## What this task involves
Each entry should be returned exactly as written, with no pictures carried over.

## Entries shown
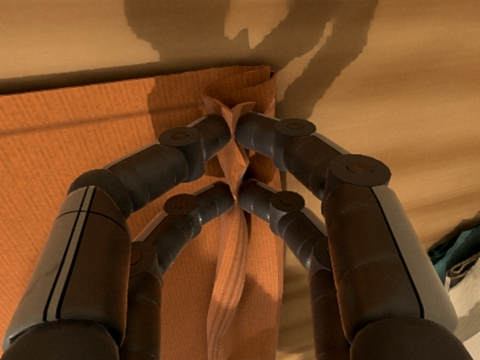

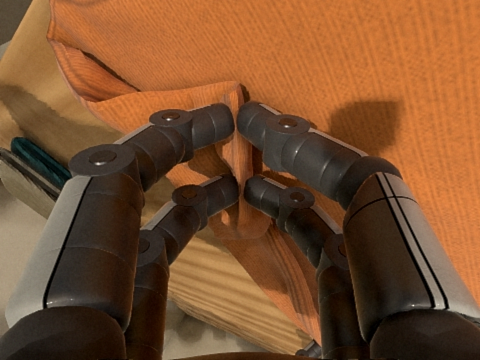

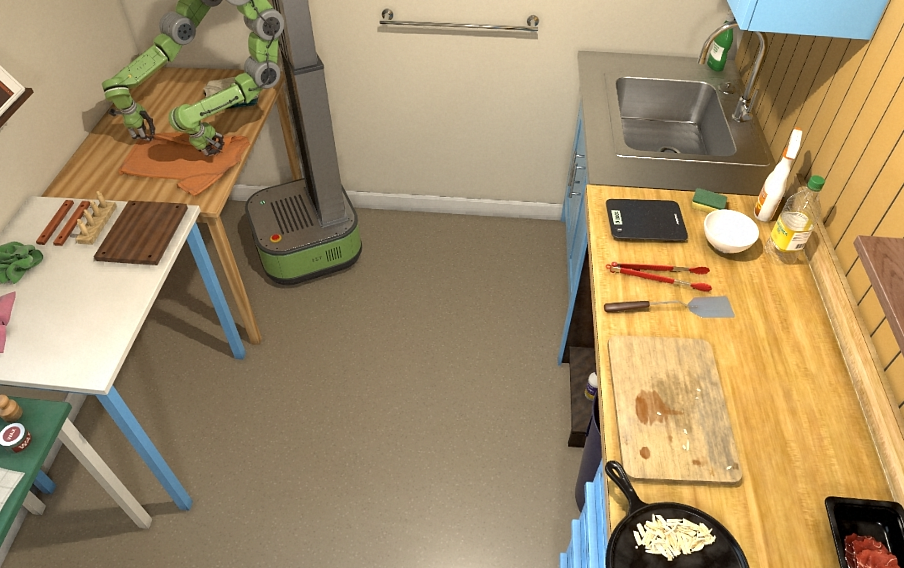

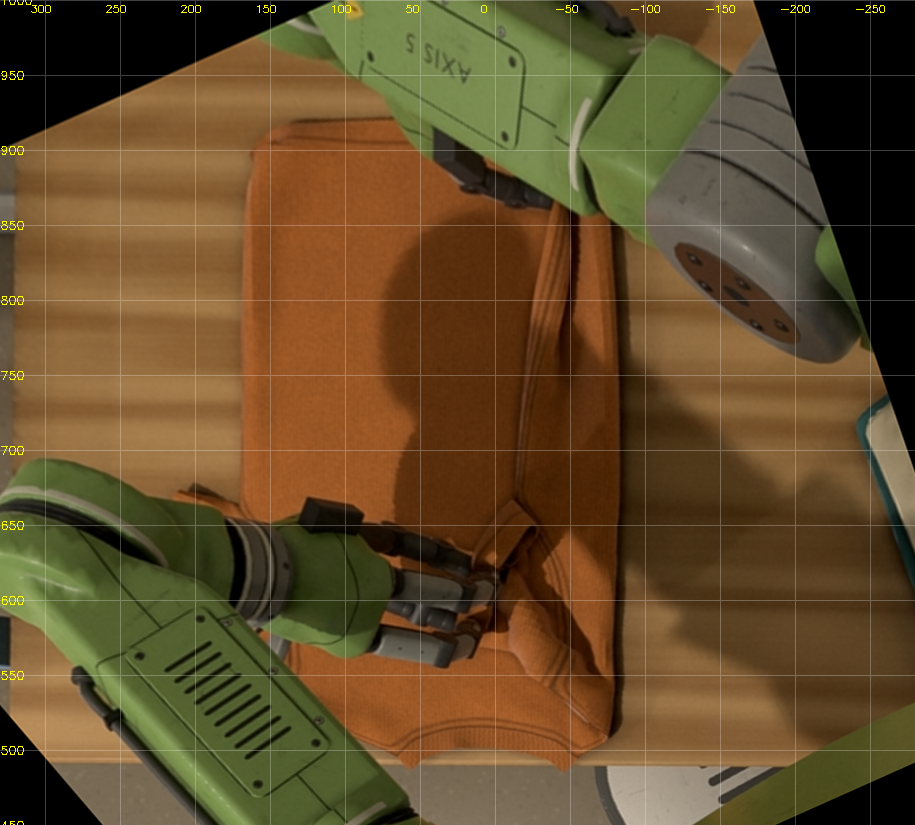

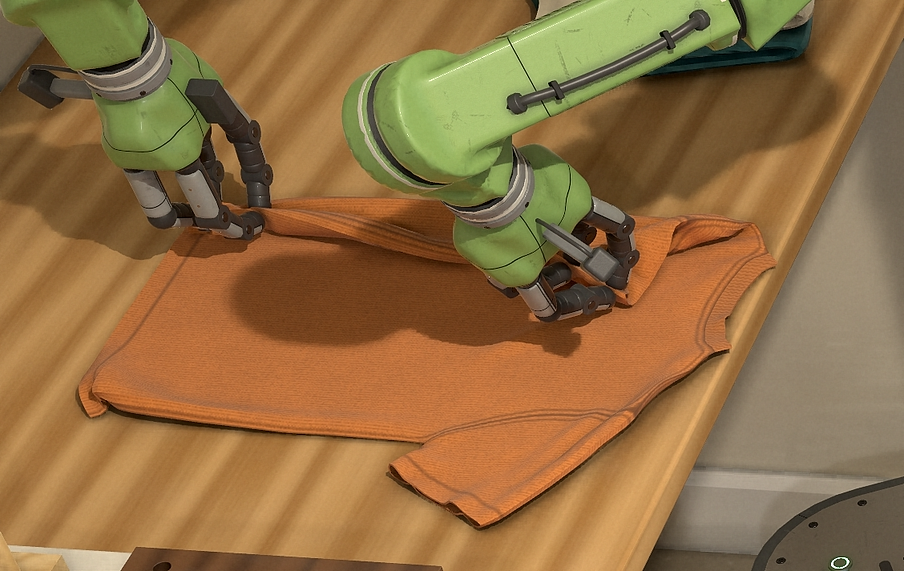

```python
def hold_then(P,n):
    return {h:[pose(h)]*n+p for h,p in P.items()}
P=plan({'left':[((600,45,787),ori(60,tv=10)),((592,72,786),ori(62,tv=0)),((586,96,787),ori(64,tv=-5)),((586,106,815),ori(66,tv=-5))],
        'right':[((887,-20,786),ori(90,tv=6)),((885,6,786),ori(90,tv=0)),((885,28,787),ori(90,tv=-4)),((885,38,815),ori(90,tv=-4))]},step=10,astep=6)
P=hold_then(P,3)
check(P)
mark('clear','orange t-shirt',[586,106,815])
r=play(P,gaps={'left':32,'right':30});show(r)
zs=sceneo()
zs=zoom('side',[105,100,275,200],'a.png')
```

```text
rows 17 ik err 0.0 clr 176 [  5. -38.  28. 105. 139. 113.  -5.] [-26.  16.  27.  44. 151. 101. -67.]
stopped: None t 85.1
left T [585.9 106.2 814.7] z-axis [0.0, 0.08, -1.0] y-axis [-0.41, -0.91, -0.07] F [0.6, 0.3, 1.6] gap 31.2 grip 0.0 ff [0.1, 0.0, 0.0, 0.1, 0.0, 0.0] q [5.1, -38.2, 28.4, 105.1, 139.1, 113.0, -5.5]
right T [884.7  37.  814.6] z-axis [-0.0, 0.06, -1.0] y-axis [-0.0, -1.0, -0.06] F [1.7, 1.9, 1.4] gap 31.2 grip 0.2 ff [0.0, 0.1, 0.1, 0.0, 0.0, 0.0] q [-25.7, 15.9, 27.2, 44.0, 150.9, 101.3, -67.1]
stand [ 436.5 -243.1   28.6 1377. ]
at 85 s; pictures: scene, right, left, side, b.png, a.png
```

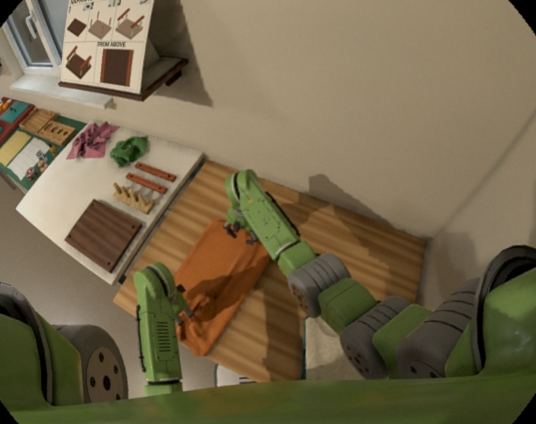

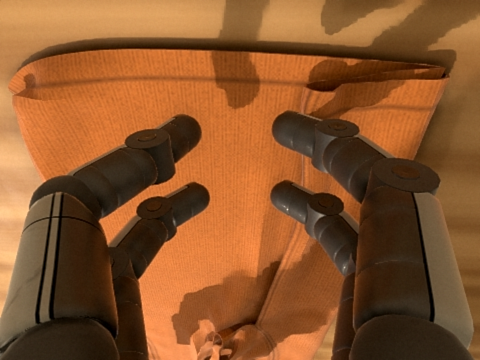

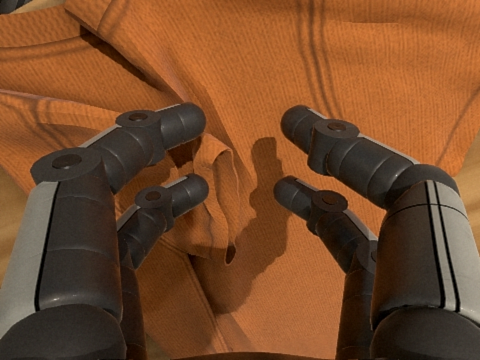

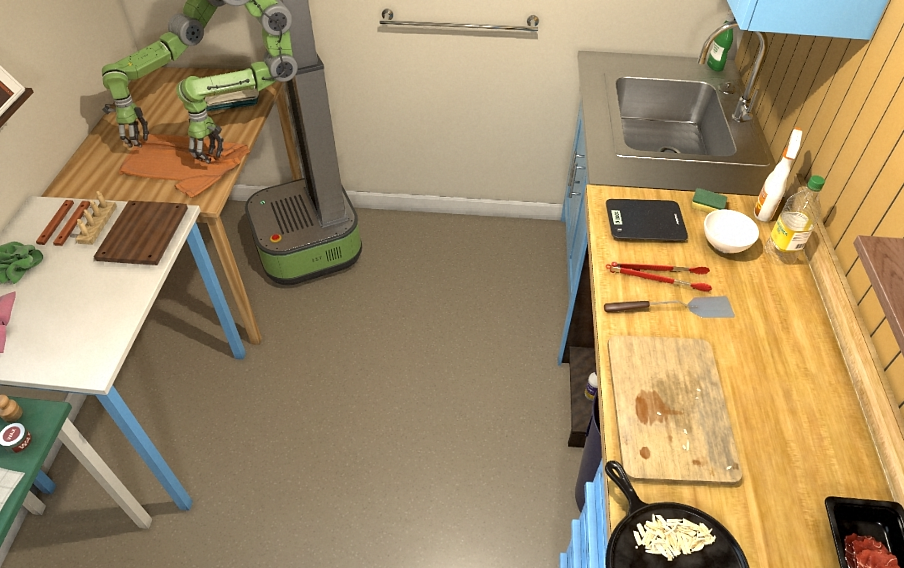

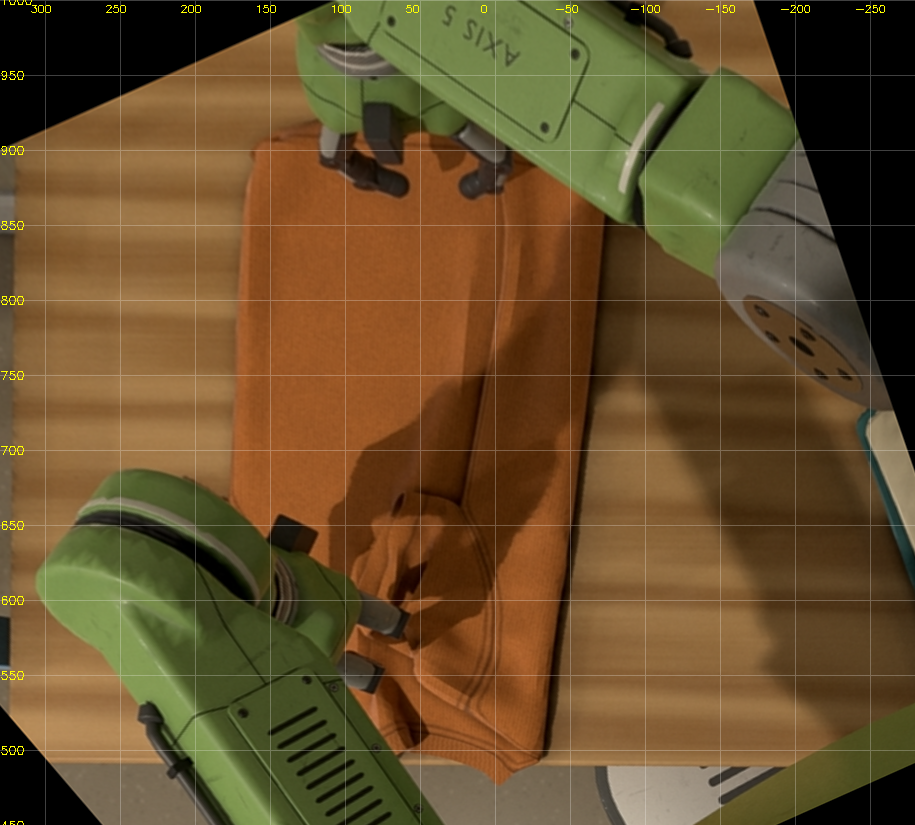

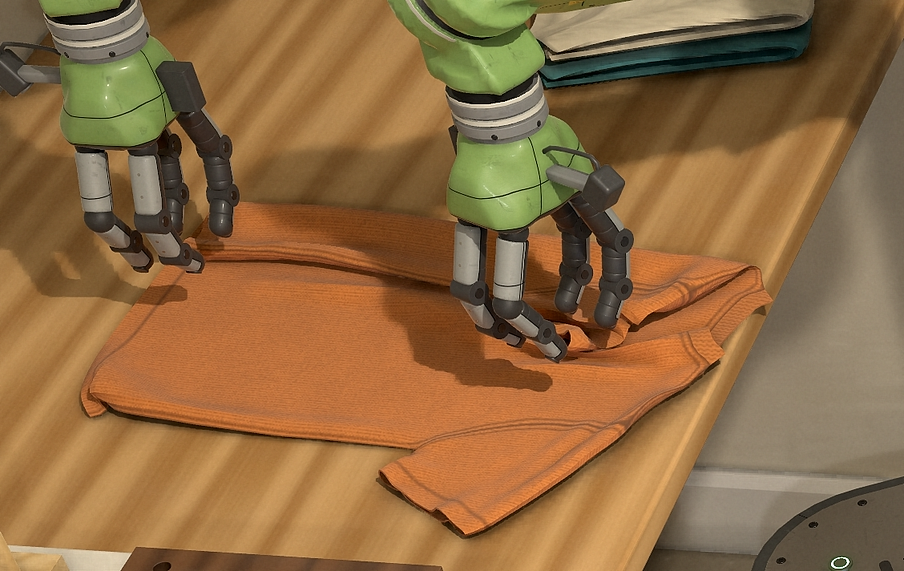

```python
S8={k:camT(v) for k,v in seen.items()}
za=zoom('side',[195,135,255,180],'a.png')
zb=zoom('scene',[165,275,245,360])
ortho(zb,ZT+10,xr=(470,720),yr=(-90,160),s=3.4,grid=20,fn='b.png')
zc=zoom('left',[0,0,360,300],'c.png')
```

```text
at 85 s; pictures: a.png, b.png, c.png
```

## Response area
```python
def hold_then(P,n):
    return {h:[pose(h)]*n+p for h,p in P.items()}
P=plan({'left':[((600,45,787),ori(60,tv=10)),((592,72,786),ori(62,tv=0)),((586,96,787),ori(64,tv=-5)),((586,106,815),ori(66,tv=-5))],
        'right':[((887,-20,786),ori(90,tv=6)),((885,6,786),ori(90,tv=0)),((885,28,787),ori(90,tv=-4)),((885,38,815),ori(90,tv=-4))]},step=10,astep=6)
P=hold_then(P,3)
check(P)
mark('clear','orange t-shirt',[586,106,815])
r=play(P,gaps={'left':32,'right':30});show(r)
zs=sceneo()
zs=zoom('side',[105,100,275,200],'a.png')
```

```text
rows 17 ik err 0.0 clr 176 [  5. -38.  28. 105. 139. 113.  -5.] [-26.  16.  27.  44. 151. 101. -67.]
stopped: None t 85.1
left T [585.9 106.2 814.7] z-axis [0.0, 0.08, -1.0] y-axis [-0.41, -0.91, -0.07] F [0.6, 0.3, 1.6] gap 31.2 grip 0.0 ff [0.1, 0.0, 0.0, 0.1, 0.0, 0.0] q [5.1, -38.2, 28.4, 105.1, 139.1, 113.0, -5.5]
right T [884.7  37.  814.6] z-axis [-0.0, 0.06, -1.0] y-axis [-0.0, -1.0, -0.06] F [1.7, 1.9, 1.4] gap 31.2 grip 0.2 ff [0.0, 0.1, 0.1, 0.0, 0.0, 0.0] q [-25.7, 15.9, 27.2, 44.0, 150.9, 101.3, -67.1]
stand [ 436.5 -243.1   28.6 1377. ]
at 85 s; pictures: scene, right, left, side, b.png, a.png
```







```python
S8={k:camT(v) for k,v in seen.items()}
za=zoom('side',[195,135,255,180],'a.png')
zb=zoom('scene',[165,275,245,360])
ortho(zb,ZT+10,xr=(470,720),yr=(-90,160),s=3.4,grid=20,fn='b.png')
zc=zoom('left',[0,0,360,300],'c.png')
```

```text
at 85 s; pictures: a.png, b.png, c.png
```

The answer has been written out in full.